Serait-il encore possible de rattraper les choses ? C’est une question,
ce n’est pas assuré. Mais on peut au moins reprendre l’itinéraire de
cette invention et tenter de situer les points de difficulté. On
pourrait se plaindre de rencontrer sans cesse des malentendus ?
N’est-ce pas là le nœud même de la psychanalyse que d’avoir à faire
avec le malentendu ? Certes l’enseignement de Lacan est ponctué de
fulgurances et aussi de formulations ambiguës qui déroutent ses
lecteurs les plus intéressés.
C’est un fait que d’entrer dans l’étude du corpus qu’il nous a laissé
nous déroute, nous malmène, nous embrouille parfois. La tentation est
grande de se détourner et d’aller à la recherche de théorisation plus
limpide, plus évidente, plus aisément saisissable. Par exemple comme
cette mode actuelle qui cherche dans le comportement animal des
réponses à l’être de l’humain ; Ou encore trouver dans les recherches
sur le genre de quoi expliquer enfin les raisons de son malaise.

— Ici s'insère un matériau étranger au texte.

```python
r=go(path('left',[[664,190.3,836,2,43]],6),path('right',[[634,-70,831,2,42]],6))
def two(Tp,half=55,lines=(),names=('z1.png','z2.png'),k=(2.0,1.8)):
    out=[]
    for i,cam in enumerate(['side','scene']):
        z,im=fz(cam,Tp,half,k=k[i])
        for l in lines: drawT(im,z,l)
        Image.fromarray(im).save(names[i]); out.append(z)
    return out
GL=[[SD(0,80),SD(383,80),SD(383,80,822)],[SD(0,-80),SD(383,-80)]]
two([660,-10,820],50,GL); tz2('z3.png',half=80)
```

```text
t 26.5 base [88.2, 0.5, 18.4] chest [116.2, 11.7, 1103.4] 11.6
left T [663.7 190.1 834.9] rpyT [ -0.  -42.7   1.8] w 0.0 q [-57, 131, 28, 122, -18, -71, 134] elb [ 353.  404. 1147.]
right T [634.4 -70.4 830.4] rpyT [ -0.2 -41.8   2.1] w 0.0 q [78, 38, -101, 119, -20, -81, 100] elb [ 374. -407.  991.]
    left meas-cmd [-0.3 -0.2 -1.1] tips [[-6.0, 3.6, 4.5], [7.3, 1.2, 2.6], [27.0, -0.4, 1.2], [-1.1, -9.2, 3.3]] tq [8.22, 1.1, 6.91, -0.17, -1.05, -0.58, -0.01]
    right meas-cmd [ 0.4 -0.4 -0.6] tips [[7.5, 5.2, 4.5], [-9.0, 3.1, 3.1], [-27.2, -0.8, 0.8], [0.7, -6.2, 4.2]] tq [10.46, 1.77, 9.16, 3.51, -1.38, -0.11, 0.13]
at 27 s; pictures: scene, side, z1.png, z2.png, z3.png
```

On pourrait toute de même se souvenir que c’est à partir d’une critique
de ce que les élèves de Freud avaient pu faire de son enseignement que
Lacan a engagé sa propre démarche. Il avait la conviction d’un ratage
dans la transmission de l’héritage freudien. Que dire de son propre
effort pour rectifier cette dégradation ? Je laisse la question ouverte.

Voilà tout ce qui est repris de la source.